Poll: Romney Holds 7-Point Lead in Wisconsin

March 30, 2012
Mitt Romney speaking

Mitt Romney holds a 7 percentage point lead over Rick Santorum in the Wisconsin Republican presidential primary race, a poll indicates.

The NBC/Marist poll found 40 percent of likely primary voters said they support Romney, the former Massachusetts governor, to 33 percent for Santorum, 11 percent for Ron Paul and 8 percent for Newt Gingrich, MSNBC reported.

The Tuesday primary in Wisconsin, a winner-take-all state with 42 delegates at stake, is seen as critical for Santorum's bid for the nomination, The Hill said.

Romney is considered likely to sweep Tuesday's other primaries, in Maryland and the District of Columbia, where Santorum, the former U.S. senator from Pennsylvania, did not make the ballot, and Romney already has more than twice as many delegates as Santorum, who lost Midwest races in Michigan and Ohio.

Romney picked up an endorsement Friday from House Budget Committee Chairman Paul Ryan, R-Wis., The Hill said.

"I am convinced that Mitt Romney has the skills, the tenacity, the principles, the courage and the integrity to do what it takes to get America back on track.
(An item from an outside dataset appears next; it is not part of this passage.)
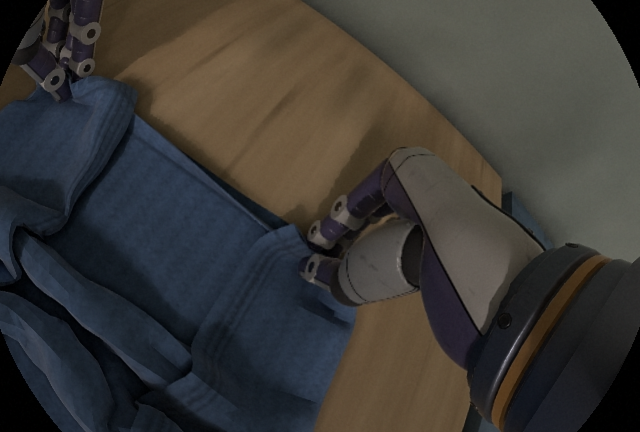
So I believe he's the right person for the job," Ryan said on Fox News.

In a general election race between Romney and President Obama, the poll found among registered Wisconsin voters, Obama holds a lead of 52 percent to 35 percent, with 13 percent undecided.

In the recall vote on Wisconsin Republican Gov. Scott Walker, 48 percent said they would vote for the Democratic candidate who will face Walker while 46 percent said they would vote for the governor, who came under heavy criticism for his effort to reduce collective-bargaining rights for the state's public-sector employees.
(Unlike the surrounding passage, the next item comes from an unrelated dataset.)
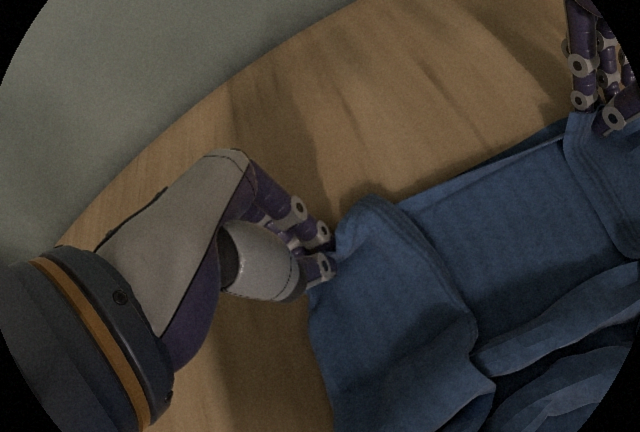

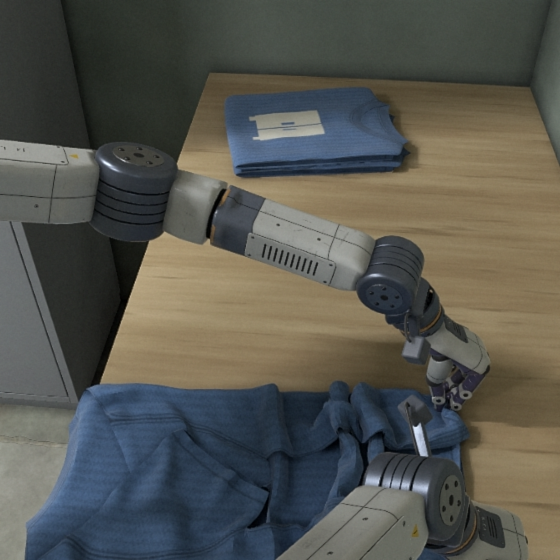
Walker's approval and disapproval ratings both stood at 48 percent.

Among likely Republican voters in the state, 51 percent said they're following the recall vote more closely than the presidential primary.

The poll, conducted Monday and Tuesday, is based on responses from of 2,792 registered voters (with a margin of error of 1.9 percentage points) and of 740 likely Republican primary voters (with a margin of error of 3.6 percentage points).